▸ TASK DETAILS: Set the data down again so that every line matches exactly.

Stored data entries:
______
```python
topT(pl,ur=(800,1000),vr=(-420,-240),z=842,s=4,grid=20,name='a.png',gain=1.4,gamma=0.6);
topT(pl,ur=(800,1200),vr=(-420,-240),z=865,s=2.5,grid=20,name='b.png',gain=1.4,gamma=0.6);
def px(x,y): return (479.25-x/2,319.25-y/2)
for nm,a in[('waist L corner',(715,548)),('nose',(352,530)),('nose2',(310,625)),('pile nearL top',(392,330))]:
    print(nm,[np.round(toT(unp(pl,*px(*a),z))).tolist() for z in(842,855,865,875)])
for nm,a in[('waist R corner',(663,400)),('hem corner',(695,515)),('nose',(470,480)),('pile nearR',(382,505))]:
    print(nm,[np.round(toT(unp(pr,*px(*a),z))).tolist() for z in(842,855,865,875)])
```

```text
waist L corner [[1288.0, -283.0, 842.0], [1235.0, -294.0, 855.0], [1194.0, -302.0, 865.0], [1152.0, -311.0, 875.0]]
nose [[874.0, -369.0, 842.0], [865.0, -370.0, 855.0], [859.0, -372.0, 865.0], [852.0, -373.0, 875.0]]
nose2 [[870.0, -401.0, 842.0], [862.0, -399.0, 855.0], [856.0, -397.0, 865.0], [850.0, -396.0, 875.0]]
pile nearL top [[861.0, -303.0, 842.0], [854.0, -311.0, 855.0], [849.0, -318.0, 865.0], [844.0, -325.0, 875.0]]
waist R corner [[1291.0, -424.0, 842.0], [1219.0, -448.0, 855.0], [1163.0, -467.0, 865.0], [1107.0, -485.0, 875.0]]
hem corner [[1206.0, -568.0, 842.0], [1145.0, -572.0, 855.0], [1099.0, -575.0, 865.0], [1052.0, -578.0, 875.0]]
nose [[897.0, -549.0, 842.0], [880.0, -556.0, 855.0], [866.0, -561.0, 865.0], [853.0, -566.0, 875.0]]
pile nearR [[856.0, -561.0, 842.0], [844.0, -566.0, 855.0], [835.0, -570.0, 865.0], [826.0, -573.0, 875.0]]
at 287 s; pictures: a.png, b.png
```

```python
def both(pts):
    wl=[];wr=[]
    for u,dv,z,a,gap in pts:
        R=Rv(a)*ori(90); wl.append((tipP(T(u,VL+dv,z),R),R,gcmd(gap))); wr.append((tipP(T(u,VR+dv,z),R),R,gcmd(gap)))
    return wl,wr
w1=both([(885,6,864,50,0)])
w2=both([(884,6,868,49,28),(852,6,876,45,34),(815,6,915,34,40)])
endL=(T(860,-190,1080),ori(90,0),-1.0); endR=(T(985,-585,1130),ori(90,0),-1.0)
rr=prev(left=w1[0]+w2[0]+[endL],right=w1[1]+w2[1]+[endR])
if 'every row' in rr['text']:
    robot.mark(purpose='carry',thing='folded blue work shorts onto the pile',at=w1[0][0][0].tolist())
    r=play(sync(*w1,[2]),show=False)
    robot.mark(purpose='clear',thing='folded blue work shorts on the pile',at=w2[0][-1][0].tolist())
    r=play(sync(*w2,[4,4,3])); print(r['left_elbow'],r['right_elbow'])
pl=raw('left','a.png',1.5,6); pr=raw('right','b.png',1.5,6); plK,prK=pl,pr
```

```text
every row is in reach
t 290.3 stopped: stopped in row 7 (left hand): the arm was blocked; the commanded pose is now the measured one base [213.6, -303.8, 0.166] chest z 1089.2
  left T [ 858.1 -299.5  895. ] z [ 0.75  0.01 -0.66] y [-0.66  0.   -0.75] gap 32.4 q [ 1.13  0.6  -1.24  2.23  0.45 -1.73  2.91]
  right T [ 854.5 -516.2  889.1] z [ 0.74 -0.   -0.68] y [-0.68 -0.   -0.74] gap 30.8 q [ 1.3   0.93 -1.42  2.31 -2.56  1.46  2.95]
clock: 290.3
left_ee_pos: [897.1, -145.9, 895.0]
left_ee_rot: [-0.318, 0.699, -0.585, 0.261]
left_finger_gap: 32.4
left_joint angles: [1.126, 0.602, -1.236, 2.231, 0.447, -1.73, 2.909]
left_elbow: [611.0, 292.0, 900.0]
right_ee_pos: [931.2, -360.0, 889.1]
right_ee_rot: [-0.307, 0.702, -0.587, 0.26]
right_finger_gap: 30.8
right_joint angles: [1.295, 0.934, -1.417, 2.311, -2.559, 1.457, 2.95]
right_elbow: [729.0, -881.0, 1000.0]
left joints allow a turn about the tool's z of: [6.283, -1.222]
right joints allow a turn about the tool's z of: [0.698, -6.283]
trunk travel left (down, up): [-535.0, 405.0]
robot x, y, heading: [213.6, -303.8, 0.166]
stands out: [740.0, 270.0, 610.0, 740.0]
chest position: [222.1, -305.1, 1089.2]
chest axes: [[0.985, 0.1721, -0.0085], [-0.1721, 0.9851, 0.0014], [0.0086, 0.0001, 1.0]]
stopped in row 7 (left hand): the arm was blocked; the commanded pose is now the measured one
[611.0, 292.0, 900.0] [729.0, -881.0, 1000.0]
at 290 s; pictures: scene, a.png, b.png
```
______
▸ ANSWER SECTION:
```python
topT(pl,ur=(800,1000),vr=(-420,-240),z=842,s=4,grid=20,name='a.png',gain=1.4,gamma=0.6);
topT(pl,ur=(800,1200),vr=(-420,-240),z=865,s=2.5,grid=20,name='b.png',gain=1.4,gamma=0.6);
def px(x,y): return (479.25-x/2,319.25-y/2)
for nm,a in[('waist L corner',(715,548)),('nose',(352,530)),('nose2',(310,625)),('pile nearL top',(392,330))]:
    print(nm,[np.round(toT(unp(pl,*px(*a),z))).tolist() for z in(842,855,865,875)])
for nm,a in[('waist R corner',(663,400)),('hem corner',(695,515)),('nose',(470,480)),('pile nearR',(382,505))]:
    print(nm,[np.round(toT(unp(pr,*px(*a),z))).tolist() for z in(842,855,865,875)])
```

```text
waist L corner [[1288.0, -283.0, 842.0], [1235.0, -294.0, 855.0], [1194.0, -302.0, 865.0], [1152.0, -311.0, 875.0]]
nose [[874.0, -369.0, 842.0], [865.0, -370.0, 855.0], [859.0, -372.0, 865.0], [852.0, -373.0, 875.0]]
nose2 [[870.0, -401.0, 842.0], [862.0, -399.0, 855.0], [856.0, -397.0, 865.0], [850.0, -396.0, 875.0]]
pile nearL top [[861.0, -303.0, 842.0], [854.0, -311.0, 855.0], [849.0, -318.0, 865.0], [844.0, -325.0, 875.0]]
waist R corner [[1291.0, -424.0, 842.0], [1219.0, -448.0, 855.0], [1163.0, -467.0, 865.0], [1107.0, -485.0, 875.0]]
hem corner [[1206.0, -568.0, 842.0], [1145.0, -572.0, 855.0], [1099.0, -575.0, 865.0], [1052.0, -578.0, 875.0]]
nose [[897.0, -549.0, 842.0], [880.0, -556.0, 855.0], [866.0, -561.0, 865.0], [853.0, -566.0, 875.0]]
pile nearR [[856.0, -561.0, 842.0], [844.0, -566.0, 855.0], [835.0, -570.0, 865.0], [826.0, -573.0, 875.0]]
at 287 s; pictures: a.png, b.png
```

```python
def both(pts):
    wl=[];wr=[]
    for u,dv,z,a,gap in pts:
        R=Rv(a)*ori(90); wl.append((tipP(T(u,VL+dv,z),R),R,gcmd(gap))); wr.append((tipP(T(u,VR+dv,z),R),R,gcmd(gap)))
    return wl,wr
w1=both([(885,6,864,50,0)])
w2=both([(884,6,868,49,28),(852,6,876,45,34),(815,6,915,34,40)])
endL=(T(860,-190,1080),ori(90,0),-1.0); endR=(T(985,-585,1130),ori(90,0),-1.0)
rr=prev(left=w1[0]+w2[0]+[endL],right=w1[1]+w2[1]+[endR])
if 'every row' in rr['text']:
    robot.mark(purpose='carry',thing='folded blue work shorts onto the pile',at=w1[0][0][0].tolist())
    r=play(sync(*w1,[2]),show=False)
    robot.mark(purpose='clear',thing='folded blue work shorts on the pile',at=w2[0][-1][0].tolist())
    r=play(sync(*w2,[4,4,3])); print(r['left_elbow'],r['right_elbow'])
pl=raw('left','a.png',1.5,6); pr=raw('right','b.png',1.5,6); plK,prK=pl,pr
```

```text
every row is in reach
t 290.3 stopped: stopped in row 7 (left hand): the arm was blocked; the commanded pose is now the measured one base [213.6, -303.8, 0.166] chest z 1089.2
  left T [ 858.1 -299.5  895. ] z [ 0.75  0.01 -0.66] y [-0.66  0.   -0.75] gap 32.4 q [ 1.13  0.6  -1.24  2.23  0.45 -1.73  2.91]
  right T [ 854.5 -516.2  889.1] z [ 0.74 -0.   -0.68] y [-0.68 -0.   -0.74] gap 30.8 q [ 1.3   0.93 -1.42  2.31 -2.56  1.46  2.95]
clock: 290.3
left_ee_pos: [897.1, -145.9, 895.0]
left_ee_rot: [-0.318, 0.699, -0.585, 0.261]
left_finger_gap: 32.4
left_joint angles: [1.126, 0.602, -1.236, 2.231, 0.447, -1.73, 2.909]
left_elbow: [611.0, 292.0, 900.0]
right_ee_pos: [931.2, -360.0, 889.1]
right_ee_rot: [-0.307, 0.702, -0.587, 0.26]
right_finger_gap: 30.8
right_joint angles: [1.295, 0.934, -1.417, 2.311, -2.559, 1.457, 2.95]
right_elbow: [729.0, -881.0, 1000.0]
left joints allow a turn about the tool's z of: [6.283, -1.222]
right joints allow a turn about the tool's z of: [0.698, -6.283]
trunk travel left (down, up): [-535.0, 405.0]
robot x, y, heading: [213.6, -303.8, 0.166]
stands out: [740.0, 270.0, 610.0, 740.0]
chest position: [222.1, -305.1, 1089.2]
chest axes: [[0.985, 0.1721, -0.0085], [-0.1721, 0.9851, 0.0014], [0.0086, 0.0001, 1.0]]
stopped in row 7 (left hand): the arm was blocked; the commanded pose is now the measured one
[611.0, 292.0, 900.0] [729.0, -881.0, 1000.0]
at 290 s; pictures: scene, a.png, b.png
```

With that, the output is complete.